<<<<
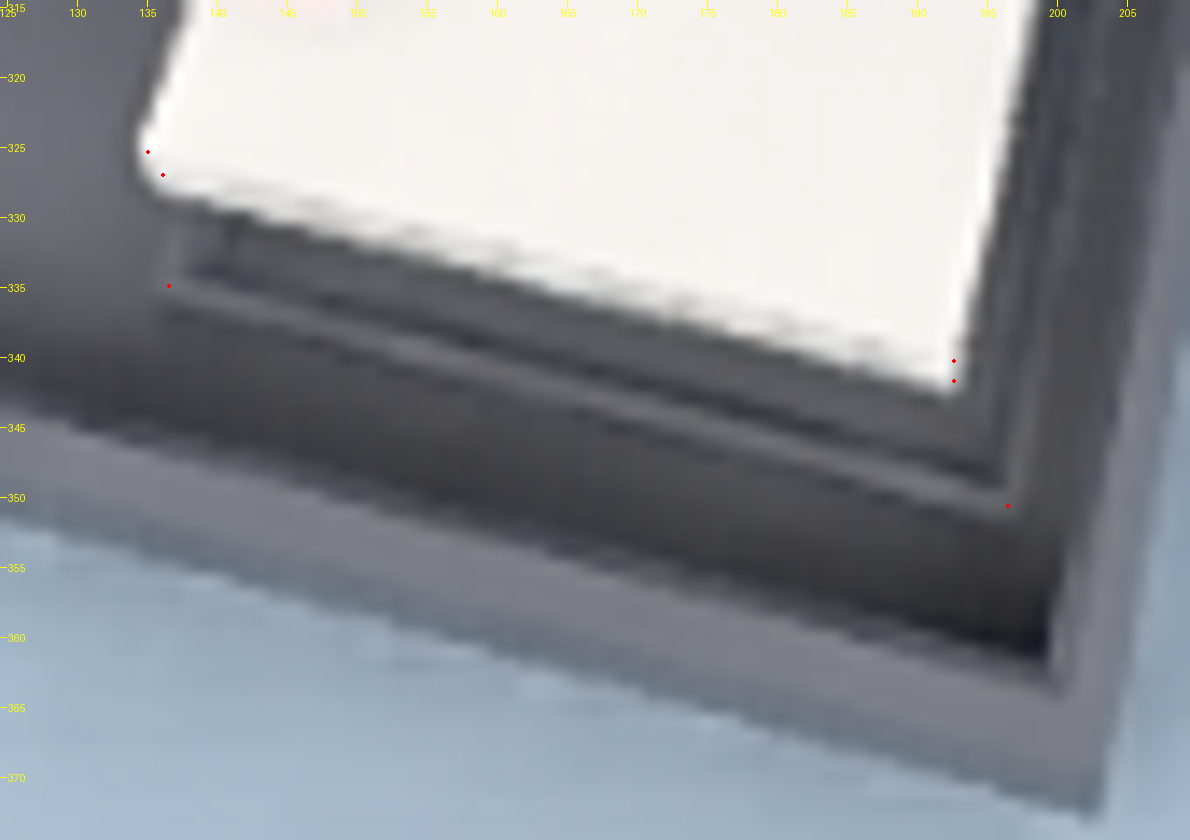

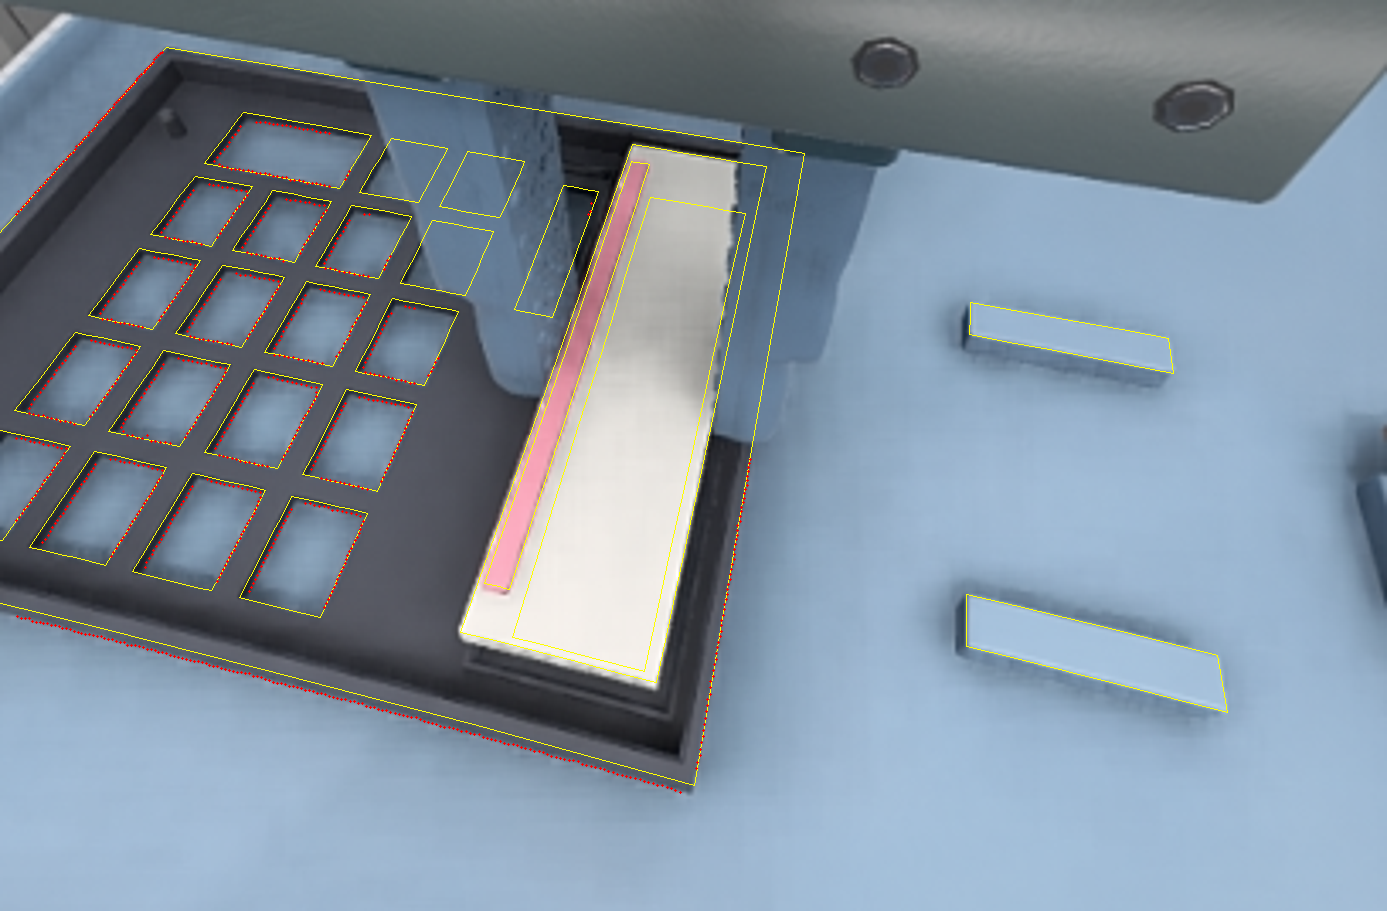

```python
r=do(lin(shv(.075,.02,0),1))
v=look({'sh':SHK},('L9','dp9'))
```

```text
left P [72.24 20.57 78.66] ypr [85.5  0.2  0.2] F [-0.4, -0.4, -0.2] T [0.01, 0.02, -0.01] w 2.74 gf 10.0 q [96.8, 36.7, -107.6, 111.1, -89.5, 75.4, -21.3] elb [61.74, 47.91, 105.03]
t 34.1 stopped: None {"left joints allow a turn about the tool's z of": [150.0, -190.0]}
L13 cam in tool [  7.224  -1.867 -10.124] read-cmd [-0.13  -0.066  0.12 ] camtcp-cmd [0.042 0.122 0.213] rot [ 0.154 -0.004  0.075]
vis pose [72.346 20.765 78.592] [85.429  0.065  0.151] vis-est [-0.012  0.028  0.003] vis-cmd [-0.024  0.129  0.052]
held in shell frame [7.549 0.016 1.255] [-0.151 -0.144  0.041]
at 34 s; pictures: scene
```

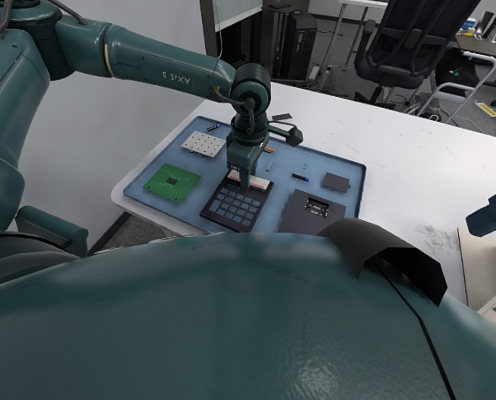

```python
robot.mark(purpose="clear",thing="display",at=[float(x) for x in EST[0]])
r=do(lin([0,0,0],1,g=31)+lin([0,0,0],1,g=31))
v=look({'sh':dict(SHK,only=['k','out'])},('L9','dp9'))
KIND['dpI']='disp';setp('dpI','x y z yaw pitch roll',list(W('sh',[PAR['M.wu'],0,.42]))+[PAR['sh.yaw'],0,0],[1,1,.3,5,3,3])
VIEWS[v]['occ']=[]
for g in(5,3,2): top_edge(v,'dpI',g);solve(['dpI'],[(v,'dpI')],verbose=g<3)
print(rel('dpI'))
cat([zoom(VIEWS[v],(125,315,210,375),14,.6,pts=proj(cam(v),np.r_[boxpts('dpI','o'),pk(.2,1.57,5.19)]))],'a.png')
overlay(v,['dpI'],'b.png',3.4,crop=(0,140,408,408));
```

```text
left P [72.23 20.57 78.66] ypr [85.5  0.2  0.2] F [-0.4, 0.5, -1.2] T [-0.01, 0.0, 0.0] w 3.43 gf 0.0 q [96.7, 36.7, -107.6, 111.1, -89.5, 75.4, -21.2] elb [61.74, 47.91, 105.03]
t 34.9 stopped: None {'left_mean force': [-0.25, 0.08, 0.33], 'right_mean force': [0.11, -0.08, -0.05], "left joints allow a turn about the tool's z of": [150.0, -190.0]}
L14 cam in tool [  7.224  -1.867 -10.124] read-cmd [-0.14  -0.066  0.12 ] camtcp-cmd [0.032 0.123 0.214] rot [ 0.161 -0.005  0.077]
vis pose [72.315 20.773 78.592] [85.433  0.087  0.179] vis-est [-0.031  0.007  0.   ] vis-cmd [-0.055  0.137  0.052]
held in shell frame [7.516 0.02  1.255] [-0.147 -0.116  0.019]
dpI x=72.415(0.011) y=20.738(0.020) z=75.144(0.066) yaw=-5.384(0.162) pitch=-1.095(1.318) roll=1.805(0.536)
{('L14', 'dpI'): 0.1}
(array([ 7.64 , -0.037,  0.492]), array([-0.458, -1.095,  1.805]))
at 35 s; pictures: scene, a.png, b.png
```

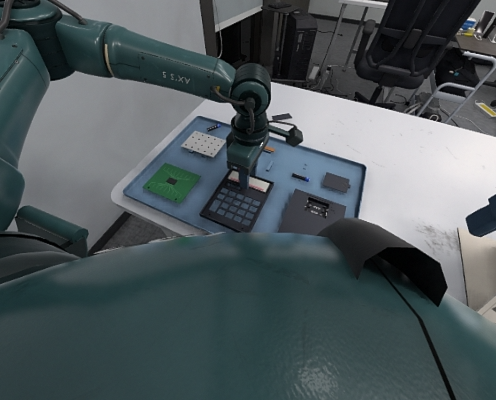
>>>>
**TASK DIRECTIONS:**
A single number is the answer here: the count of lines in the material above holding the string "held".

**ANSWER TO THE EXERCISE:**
2